È dura sbarazzarsi di loro,
solo dio sa quanto ci abbiamo provato.
Li oltrepassiamo in strada
lì con il loro piattino per l’elemosina,
un’antica usanza.
Ora non c’è nulla dentro
a parte mosche secche e monetine false.
Guardano fissi avanti.
Sono morti, o cosa?
Hanno l’aspetto irritante
di chi ne sa più di noi.
Di più riguardo a cosa?
Che cosa credono di sapere?
Sputatelo fuori, gli sibiliamo.
Ditelo chiaramente!
Se cerchiamo una semplice risposta,
ecco si fingono pazzi,
o ubriachi, o poveri.
Hanno indossato quei costumi
tempo fa,
quei maglioni neri, quegli stracci;
ora non riescono a toglierli.
E hanno problemi con i denti.
Questo è uno dei loro fardelli.
Dovrebbero farsi un trattamento.
Hanno anche problemi con le ali.
Non otteniamo granché da loro
in questi giorni al dipartimento di volo.

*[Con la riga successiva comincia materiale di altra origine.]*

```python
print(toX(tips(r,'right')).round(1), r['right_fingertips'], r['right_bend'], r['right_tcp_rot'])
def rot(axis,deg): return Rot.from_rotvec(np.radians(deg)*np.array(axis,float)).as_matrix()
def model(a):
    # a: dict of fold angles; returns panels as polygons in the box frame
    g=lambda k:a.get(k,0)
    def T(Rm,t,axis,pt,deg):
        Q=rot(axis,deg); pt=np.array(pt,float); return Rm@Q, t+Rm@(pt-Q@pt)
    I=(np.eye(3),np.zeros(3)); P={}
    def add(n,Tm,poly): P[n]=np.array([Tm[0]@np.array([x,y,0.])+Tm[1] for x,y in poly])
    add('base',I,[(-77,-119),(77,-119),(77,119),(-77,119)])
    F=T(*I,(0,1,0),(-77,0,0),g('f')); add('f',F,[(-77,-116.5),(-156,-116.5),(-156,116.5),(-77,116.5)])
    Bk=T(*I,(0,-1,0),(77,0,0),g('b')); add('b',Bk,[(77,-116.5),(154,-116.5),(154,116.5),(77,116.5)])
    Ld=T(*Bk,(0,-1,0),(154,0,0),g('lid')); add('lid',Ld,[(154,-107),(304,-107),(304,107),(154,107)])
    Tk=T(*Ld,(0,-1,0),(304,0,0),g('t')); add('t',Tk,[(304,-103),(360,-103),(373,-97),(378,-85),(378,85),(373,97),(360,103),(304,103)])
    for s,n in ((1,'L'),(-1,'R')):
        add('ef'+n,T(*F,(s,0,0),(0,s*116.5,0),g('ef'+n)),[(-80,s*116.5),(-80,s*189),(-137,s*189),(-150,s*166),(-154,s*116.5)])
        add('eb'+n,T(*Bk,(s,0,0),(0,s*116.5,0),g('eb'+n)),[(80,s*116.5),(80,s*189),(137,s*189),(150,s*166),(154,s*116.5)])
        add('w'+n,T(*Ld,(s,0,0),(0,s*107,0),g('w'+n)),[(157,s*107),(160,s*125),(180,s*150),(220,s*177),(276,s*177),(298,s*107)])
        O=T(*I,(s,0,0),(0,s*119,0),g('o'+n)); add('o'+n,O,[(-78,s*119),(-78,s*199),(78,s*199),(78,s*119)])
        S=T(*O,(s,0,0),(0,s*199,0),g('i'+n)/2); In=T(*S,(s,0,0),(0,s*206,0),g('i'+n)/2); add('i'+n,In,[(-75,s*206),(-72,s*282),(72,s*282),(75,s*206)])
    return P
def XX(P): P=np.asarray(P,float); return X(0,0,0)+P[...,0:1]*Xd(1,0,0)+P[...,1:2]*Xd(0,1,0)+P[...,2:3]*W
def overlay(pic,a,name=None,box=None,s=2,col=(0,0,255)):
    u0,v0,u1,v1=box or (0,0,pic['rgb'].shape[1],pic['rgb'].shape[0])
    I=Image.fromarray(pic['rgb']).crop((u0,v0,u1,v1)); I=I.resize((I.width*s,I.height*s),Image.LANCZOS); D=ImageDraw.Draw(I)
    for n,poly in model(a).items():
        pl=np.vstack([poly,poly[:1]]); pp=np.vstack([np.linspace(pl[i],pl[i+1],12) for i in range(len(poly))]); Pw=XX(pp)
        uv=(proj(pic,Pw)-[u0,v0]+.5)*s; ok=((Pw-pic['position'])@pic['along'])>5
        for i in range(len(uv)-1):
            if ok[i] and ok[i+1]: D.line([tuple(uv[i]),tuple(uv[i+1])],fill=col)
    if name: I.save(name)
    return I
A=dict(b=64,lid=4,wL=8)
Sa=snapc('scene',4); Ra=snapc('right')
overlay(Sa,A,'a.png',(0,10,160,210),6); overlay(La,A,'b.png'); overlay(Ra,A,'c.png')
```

Non più impennate, sfolgorii
né chiasso.
Per cosa diavolo vengono pagati?
(Supponendo che vengano pagati.)
Non riescono a staccarsi da terra,
loro e le loro piume infangate.
Se volano, è verso il basso,
nella terra umida grigia.
Andatevene, diciamo
e portatevi la vostra noiosa tristezza.
Non siete graditi qui.
Avete dimenticato come dirci
quanto siamo sublimi.
Come l’amore sia la risposta:
quella ci è sempre piaciuta.
Avete dimenticato come adulare.
Non siete più saggi.
Avete perso il vostro splendore.
Ma i poeti resistono.
Non sono altro che tenaci.
Non riescono a cantare, non riescono a volare.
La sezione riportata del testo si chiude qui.